Четырнадцатое ноября. Красноярск





Утром Святослав Теофилович оказался в том самом номере красноярской гостиницы, в котором я застала его четвертого сентября. Стало особенно ясно, какой огромный кусок жизни вместился в эти два месяца, сколько впечатлений, — и от искусства Рихтера, и от общения с ним, и от Сибири. Святослав Теофилович сел в кресло, стоявшее в стенной нише в самом темном месте комнаты, и сказал:

− Пойду учить «Остров сирен» Шимановского... Поэзия, фантазия, затягивающая прелесть... А у Рахманинова — сильнее всего тоска... Шопена же никак нельзя объяснить, — и полный экспромт, и полное совершенство, польская кровь, аристократизм.

Дебюсси каким-то образом из-за своего галльского происхождения возродил Древнюю Грецию, ее дух, ее отношение к миру, словно не было никакого немецкого романтизма, ни Баха, никого.

В музыке Дебюсси нет личных переживаний. Она действует сильнее, чем природа. Если вы будете смотреть на море, то не испытаете таких сильных переживаний, как от «Моря» Дебюсси.

 

Много раз с тех пор я слушала «Море» Дебюсси, сжималось сердце от манящих печалью звуков темы в финале, и всякий раз вспоминались устремленные на меня тоскливые, безнадежные и все же настойчивые, пытливые глаза Святослава Теофиловича, силившегося понять, согласна ли я, понимаю ли, чувствую ли: ведь «Море» Дебюсси — лучше настоящего моря, лучше!

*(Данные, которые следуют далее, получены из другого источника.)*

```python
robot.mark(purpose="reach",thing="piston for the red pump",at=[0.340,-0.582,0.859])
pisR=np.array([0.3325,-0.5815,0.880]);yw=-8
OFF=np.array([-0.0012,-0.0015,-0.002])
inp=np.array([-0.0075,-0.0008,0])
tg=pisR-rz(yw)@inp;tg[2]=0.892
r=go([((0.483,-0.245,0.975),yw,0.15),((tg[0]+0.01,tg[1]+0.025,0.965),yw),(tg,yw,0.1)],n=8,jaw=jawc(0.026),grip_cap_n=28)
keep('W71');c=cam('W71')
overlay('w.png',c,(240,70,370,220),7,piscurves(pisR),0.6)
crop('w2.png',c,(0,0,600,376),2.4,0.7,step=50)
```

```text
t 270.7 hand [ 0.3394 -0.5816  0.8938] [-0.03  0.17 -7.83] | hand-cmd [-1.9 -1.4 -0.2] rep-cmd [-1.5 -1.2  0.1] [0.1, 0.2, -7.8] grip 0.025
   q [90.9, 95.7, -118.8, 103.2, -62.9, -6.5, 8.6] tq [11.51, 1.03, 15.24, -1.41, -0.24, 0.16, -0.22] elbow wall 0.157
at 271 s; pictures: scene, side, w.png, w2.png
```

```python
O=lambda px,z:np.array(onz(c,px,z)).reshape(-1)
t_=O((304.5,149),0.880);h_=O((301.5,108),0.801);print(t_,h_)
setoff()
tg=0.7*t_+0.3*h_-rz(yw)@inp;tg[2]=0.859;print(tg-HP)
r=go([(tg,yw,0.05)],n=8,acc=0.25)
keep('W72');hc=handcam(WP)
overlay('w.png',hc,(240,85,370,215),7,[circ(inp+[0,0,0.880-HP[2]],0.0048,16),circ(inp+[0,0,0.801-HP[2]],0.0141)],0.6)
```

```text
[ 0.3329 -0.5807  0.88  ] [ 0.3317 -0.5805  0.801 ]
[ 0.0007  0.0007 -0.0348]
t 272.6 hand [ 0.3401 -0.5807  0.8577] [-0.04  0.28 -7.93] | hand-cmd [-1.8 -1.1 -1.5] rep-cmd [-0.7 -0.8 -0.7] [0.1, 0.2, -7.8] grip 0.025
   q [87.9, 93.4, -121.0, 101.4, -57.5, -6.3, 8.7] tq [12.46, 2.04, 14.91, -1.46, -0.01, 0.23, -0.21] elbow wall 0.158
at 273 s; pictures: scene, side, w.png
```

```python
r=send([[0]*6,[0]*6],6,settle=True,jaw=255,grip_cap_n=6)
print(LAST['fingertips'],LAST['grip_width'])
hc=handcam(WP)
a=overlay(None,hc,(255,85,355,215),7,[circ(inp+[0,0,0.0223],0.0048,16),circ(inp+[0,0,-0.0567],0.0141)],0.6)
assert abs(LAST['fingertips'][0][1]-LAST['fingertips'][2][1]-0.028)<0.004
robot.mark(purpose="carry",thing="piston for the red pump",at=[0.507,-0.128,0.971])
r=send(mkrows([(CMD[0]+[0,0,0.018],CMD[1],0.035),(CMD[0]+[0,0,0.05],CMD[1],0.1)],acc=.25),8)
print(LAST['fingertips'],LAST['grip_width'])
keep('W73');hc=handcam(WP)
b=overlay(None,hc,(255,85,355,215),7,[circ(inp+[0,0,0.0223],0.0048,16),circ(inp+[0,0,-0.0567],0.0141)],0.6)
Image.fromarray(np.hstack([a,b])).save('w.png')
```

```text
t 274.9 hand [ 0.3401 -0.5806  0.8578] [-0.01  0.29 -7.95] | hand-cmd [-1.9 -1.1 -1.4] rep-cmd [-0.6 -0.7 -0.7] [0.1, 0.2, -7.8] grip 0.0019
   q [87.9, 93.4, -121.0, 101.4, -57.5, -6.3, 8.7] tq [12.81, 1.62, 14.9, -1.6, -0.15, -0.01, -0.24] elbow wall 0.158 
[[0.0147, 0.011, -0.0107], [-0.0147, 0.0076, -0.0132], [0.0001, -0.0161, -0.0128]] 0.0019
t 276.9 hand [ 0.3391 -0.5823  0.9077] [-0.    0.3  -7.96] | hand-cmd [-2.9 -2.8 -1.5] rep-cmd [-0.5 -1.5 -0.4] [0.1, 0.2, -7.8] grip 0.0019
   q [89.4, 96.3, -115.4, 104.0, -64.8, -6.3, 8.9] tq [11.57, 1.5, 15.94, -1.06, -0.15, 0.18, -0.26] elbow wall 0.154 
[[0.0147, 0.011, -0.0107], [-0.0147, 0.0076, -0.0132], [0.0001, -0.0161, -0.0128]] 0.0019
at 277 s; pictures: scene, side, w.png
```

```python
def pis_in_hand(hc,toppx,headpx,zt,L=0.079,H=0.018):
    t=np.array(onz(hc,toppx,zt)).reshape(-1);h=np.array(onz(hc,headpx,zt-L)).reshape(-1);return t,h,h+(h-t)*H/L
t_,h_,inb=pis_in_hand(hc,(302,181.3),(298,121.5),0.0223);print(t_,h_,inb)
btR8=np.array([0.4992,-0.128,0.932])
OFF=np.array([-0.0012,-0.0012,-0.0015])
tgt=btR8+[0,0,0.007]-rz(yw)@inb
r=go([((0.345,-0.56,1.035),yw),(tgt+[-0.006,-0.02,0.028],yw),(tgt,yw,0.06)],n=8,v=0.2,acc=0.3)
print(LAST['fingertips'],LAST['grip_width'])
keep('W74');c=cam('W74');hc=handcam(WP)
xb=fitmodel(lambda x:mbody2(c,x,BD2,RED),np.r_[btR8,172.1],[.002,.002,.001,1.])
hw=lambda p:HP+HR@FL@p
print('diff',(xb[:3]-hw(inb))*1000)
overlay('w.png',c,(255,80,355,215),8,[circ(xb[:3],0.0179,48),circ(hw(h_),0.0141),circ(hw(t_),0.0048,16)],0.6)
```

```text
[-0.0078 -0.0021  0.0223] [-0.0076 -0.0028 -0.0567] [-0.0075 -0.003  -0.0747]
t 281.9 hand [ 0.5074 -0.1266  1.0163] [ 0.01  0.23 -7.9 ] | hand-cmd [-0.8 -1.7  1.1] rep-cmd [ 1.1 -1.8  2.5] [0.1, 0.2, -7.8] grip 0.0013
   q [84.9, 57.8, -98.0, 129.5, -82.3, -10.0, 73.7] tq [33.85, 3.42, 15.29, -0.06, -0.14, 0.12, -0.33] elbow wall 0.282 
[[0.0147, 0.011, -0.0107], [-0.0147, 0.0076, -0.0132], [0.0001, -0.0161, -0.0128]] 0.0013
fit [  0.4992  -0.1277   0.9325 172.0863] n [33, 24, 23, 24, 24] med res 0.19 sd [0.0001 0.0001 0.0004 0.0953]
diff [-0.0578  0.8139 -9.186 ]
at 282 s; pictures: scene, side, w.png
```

Сижу на песке, на босые ноги набегают волны Средиземного моря, часами смотрю вдаль, и доносятся издали из морской пучины две, а потом три ноты гениальной темы, — и в самом деле: что прекраснее?

 

− У Вагнера — программная музыка. Но лучше прочесть либретто «Мейстерзингеров», чем учебник истории. «Тристана» читать не так важно. «Кольцо» — очень интересно в поэтическом смысле! Но самое лучшее — это «Лоэнгрин». Если бы Вагнер не был композитором, то стал бы гениальным поэтом (хотя немцы его критиковали).

Вот есть у него такой мотив, арпеджированный, по звукам трезвучия, — почему он так действует? Или Траурный марш Зигфрида *

? Почему это так действует? Ведь это даже не музыка, а «литавра»... У него было магическое, гипнотическое начало. Он может очертить магический круг.

Но у Дебюсси совсем другое: та, далекая эпоха, та атмосфера, воздух древности... «Дельфийских танцовщиц» люблю больше всех прелюдий. Еще «Терраса, освещенная лунным светом». Прелюдии красивые, но есть у Дебюсси сочинения еще лучше.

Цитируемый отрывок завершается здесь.